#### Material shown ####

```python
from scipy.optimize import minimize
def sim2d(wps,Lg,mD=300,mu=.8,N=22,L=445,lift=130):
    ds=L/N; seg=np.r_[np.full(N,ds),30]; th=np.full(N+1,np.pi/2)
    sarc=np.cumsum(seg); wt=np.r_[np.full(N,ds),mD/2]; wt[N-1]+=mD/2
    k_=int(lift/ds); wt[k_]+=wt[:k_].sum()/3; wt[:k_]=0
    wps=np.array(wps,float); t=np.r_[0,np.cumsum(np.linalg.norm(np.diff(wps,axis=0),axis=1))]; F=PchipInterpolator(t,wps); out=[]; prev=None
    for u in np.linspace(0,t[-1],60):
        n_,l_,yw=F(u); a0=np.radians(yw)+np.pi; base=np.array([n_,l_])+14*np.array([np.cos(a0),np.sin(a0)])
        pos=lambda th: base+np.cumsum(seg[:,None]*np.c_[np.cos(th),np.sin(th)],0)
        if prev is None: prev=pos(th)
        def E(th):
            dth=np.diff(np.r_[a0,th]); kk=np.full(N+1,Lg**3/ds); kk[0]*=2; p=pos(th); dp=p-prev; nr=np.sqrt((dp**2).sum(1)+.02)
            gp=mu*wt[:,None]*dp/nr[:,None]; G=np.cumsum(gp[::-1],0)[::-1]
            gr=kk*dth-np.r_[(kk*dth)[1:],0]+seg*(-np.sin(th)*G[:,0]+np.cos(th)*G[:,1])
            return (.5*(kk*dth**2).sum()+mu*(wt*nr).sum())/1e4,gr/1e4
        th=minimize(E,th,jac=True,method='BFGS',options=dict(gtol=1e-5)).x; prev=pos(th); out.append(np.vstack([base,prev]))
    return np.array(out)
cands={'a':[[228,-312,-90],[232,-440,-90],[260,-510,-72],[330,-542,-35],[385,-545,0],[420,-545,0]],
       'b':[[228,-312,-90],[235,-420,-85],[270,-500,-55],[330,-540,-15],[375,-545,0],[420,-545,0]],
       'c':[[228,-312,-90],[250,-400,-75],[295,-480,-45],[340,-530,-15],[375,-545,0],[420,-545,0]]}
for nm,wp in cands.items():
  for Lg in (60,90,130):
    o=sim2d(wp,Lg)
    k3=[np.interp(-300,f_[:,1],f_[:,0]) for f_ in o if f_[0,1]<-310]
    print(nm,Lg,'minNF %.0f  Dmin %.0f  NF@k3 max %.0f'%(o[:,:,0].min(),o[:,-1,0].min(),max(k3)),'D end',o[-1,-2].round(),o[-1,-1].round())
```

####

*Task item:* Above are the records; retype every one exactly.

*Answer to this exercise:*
```python
from scipy.optimize import minimize
def sim2d(wps,Lg,mD=300,mu=.8,N=22,L=445,lift=130):
    ds=L/N; seg=np.r_[np.full(N,ds),30]; th=np.full(N+1,np.pi/2)
    sarc=np.cumsum(seg); wt=np.r_[np.full(N,ds),mD/2]; wt[N-1]+=mD/2
    k_=int(lift/ds); wt[k_]+=wt[:k_].sum()/3; wt[:k_]=0
    wps=np.array(wps,float); t=np.r_[0,np.cumsum(np.linalg.norm(np.diff(wps,axis=0),axis=1))]; F=PchipInterpolator(t,wps); out=[]; prev=None
    for u in np.linspace(0,t[-1],60):
        n_,l_,yw=F(u); a0=np.radians(yw)+np.pi; base=np.array([n_,l_])+14*np.array([np.cos(a0),np.sin(a0)])
        pos=lambda th: base+np.cumsum(seg[:,None]*np.c_[np.cos(th),np.sin(th)],0)
        if prev is None: prev=pos(th)
        def E(th):
            dth=np.diff(np.r_[a0,th]); kk=np.full(N+1,Lg**3/ds); kk[0]*=2; p=pos(th); dp=p-prev; nr=np.sqrt((dp**2).sum(1)+.02)
            gp=mu*wt[:,None]*dp/nr[:,None]; G=np.cumsum(gp[::-1],0)[::-1]
            gr=kk*dth-np.r_[(kk*dth)[1:],0]+seg*(-np.sin(th)*G[:,0]+np.cos(th)*G[:,1])
            return (.5*(kk*dth**2).sum()+mu*(wt*nr).sum())/1e4,gr/1e4
        th=minimize(E,th,jac=True,method='BFGS',options=dict(gtol=1e-5)).x; prev=pos(th); out.append(np.vstack([base,prev]))
    return np.array(out)
cands={'a':[[228,-312,-90],[232,-440,-90],[260,-510,-72],[330,-542,-35],[385,-545,0],[420,-545,0]],
       'b':[[228,-312,-90],[235,-420,-85],[270,-500,-55],[330,-540,-15],[375,-545,0],[420,-545,0]],
       'c':[[228,-312,-90],[250,-400,-75],[295,-480,-45],[340,-530,-15],[375,-545,0],[420,-545,0]]}
for nm,wp in cands.items():
  for Lg in (60,90,130):
    o=sim2d(wp,Lg)
    k3=[np.interp(-300,f_[:,1],f_[:,0]) for f_ in o if f_[0,1]<-310]
    print(nm,Lg,'minNF %.0f  Dmin %.0f  NF@k3 max %.0f'%(o[:,:,0].min(),o[:,-1,0].min(),max(k3)),'D end',o[-1,-2].round(),o[-1,-1].round())
```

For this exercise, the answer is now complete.